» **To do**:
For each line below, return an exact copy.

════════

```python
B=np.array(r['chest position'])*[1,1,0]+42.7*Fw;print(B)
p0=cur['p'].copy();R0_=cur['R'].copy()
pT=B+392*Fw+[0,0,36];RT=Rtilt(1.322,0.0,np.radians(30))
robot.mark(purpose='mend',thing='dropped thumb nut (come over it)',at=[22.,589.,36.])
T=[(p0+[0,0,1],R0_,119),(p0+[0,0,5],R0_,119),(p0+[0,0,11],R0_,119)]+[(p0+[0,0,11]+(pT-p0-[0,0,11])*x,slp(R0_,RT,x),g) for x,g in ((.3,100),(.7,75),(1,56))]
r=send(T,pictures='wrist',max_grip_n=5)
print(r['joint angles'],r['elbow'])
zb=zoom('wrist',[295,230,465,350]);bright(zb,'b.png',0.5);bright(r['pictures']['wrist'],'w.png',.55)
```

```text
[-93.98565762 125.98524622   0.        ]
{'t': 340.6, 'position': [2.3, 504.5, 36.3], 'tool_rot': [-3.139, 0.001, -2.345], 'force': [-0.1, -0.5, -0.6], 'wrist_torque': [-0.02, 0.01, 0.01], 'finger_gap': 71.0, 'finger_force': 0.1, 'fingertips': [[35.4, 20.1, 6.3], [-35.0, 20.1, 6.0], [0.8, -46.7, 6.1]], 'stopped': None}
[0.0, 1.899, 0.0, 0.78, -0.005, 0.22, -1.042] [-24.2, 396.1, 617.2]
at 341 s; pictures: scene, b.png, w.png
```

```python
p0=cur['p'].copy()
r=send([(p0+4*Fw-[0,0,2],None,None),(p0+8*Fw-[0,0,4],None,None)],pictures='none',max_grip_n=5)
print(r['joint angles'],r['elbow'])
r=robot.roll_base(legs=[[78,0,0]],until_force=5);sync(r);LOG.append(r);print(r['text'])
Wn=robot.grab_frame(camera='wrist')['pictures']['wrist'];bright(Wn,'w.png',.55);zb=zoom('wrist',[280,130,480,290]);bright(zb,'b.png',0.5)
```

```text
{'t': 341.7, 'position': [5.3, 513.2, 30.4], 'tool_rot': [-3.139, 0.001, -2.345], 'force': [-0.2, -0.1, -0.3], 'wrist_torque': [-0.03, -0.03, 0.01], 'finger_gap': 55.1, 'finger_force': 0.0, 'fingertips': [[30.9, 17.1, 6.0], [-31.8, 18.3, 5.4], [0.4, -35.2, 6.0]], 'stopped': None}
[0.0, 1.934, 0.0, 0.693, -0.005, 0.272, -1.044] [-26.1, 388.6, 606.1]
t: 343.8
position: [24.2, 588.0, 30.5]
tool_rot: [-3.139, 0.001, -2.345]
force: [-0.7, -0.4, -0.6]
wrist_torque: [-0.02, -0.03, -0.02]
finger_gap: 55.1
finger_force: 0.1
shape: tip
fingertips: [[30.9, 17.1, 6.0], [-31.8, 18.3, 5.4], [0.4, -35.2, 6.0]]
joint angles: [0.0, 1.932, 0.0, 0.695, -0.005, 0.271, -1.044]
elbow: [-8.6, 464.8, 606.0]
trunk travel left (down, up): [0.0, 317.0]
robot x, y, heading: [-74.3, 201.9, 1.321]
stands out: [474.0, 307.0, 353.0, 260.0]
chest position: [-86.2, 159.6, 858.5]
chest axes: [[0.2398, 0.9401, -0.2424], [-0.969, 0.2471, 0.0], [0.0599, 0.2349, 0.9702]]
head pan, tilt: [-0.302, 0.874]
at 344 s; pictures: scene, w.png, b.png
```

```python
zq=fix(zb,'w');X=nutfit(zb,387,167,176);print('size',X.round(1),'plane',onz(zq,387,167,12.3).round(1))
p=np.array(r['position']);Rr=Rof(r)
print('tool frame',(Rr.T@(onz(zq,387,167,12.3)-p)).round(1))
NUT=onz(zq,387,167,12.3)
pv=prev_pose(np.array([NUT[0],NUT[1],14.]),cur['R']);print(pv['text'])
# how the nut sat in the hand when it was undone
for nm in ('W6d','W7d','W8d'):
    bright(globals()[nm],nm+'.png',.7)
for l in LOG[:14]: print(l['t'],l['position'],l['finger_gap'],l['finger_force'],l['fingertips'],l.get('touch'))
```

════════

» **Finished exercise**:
```python
B=np.array(r['chest position'])*[1,1,0]+42.7*Fw;print(B)
p0=cur['p'].copy();R0_=cur['R'].copy()
pT=B+392*Fw+[0,0,36];RT=Rtilt(1.322,0.0,np.radians(30))
robot.mark(purpose='mend',thing='dropped thumb nut (come over it)',at=[22.,589.,36.])
T=[(p0+[0,0,1],R0_,119),(p0+[0,0,5],R0_,119),(p0+[0,0,11],R0_,119)]+[(p0+[0,0,11]+(pT-p0-[0,0,11])*x,slp(R0_,RT,x),g) for x,g in ((.3,100),(.7,75),(1,56))]
r=send(T,pictures='wrist',max_grip_n=5)
print(r['joint angles'],r['elbow'])
zb=zoom('wrist',[295,230,465,350]);bright(zb,'b.png',0.5);bright(r['pictures']['wrist'],'w.png',.55)
```

```text
[-93.98565762 125.98524622   0.        ]
{'t': 340.6, 'position': [2.3, 504.5, 36.3], 'tool_rot': [-3.139, 0.001, -2.345], 'force': [-0.1, -0.5, -0.6], 'wrist_torque': [-0.02, 0.01, 0.01], 'finger_gap': 71.0, 'finger_force': 0.1, 'fingertips': [[35.4, 20.1, 6.3], [-35.0, 20.1, 6.0], [0.8, -46.7, 6.1]], 'stopped': None}
[0.0, 1.899, 0.0, 0.78, -0.005, 0.22, -1.042] [-24.2, 396.1, 617.2]
at 341 s; pictures: scene, b.png, w.png
```

```python
p0=cur['p'].copy()
r=send([(p0+4*Fw-[0,0,2],None,None),(p0+8*Fw-[0,0,4],None,None)],pictures='none',max_grip_n=5)
print(r['joint angles'],r['elbow'])
r=robot.roll_base(legs=[[78,0,0]],until_force=5);sync(r);LOG.append(r);print(r['text'])
Wn=robot.grab_frame(camera='wrist')['pictures']['wrist'];bright(Wn,'w.png',.55);zb=zoom('wrist',[280,130,480,290]);bright(zb,'b.png',0.5)
```

```text
{'t': 341.7, 'position': [5.3, 513.2, 30.4], 'tool_rot': [-3.139, 0.001, -2.345], 'force': [-0.2, -0.1, -0.3], 'wrist_torque': [-0.03, -0.03, 0.01], 'finger_gap': 55.1, 'finger_force': 0.0, 'fingertips': [[30.9, 17.1, 6.0], [-31.8, 18.3, 5.4], [0.4, -35.2, 6.0]], 'stopped': None}
[0.0, 1.934, 0.0, 0.693, -0.005, 0.272, -1.044] [-26.1, 388.6, 606.1]
t: 343.8
position: [24.2, 588.0, 30.5]
tool_rot: [-3.139, 0.001, -2.345]
force: [-0.7, -0.4, -0.6]
wrist_torque: [-0.02, -0.03, -0.02]
finger_gap: 55.1
finger_force: 0.1
shape: tip
fingertips: [[30.9, 17.1, 6.0], [-31.8, 18.3, 5.4], [0.4, -35.2, 6.0]]
joint angles: [0.0, 1.932, 0.0, 0.695, -0.005, 0.271, -1.044]
elbow: [-8.6, 464.8, 606.0]
trunk travel left (down, up): [0.0, 317.0]
robot x, y, heading: [-74.3, 201.9, 1.321]
stands out: [474.0, 307.0, 353.0, 260.0]
chest position: [-86.2, 159.6, 858.5]
chest axes: [[0.2398, 0.9401, -0.2424], [-0.969, 0.2471, 0.0], [0.0599, 0.2349, 0.9702]]
head pan, tilt: [-0.302, 0.874]
at 344 s; pictures: scene, w.png, b.png
```

```python
zq=fix(zb,'w');X=nutfit(zb,387,167,176);print('size',X.round(1),'plane',onz(zq,387,167,12.3).round(1))
p=np.array(r['position']);Rr=Rof(r)
print('tool frame',(Rr.T@(onz(zq,387,167,12.3)-p)).round(1))
NUT=onz(zq,387,167,12.3)
pv=prev_pose(np.array([NUT[0],NUT[1],14.]),cur['R']);print(pv['text'])
# how the nut sat in the hand when it was undone
for nm in ('W6d','W7d','W8d'):
    bright(globals()[nm],nm+'.png',.7)
for l in LOG[:14]: print(l['t'],l['position'],l['finger_gap'],l['finger_force'],l['fingertips'],l.get('touch'))
```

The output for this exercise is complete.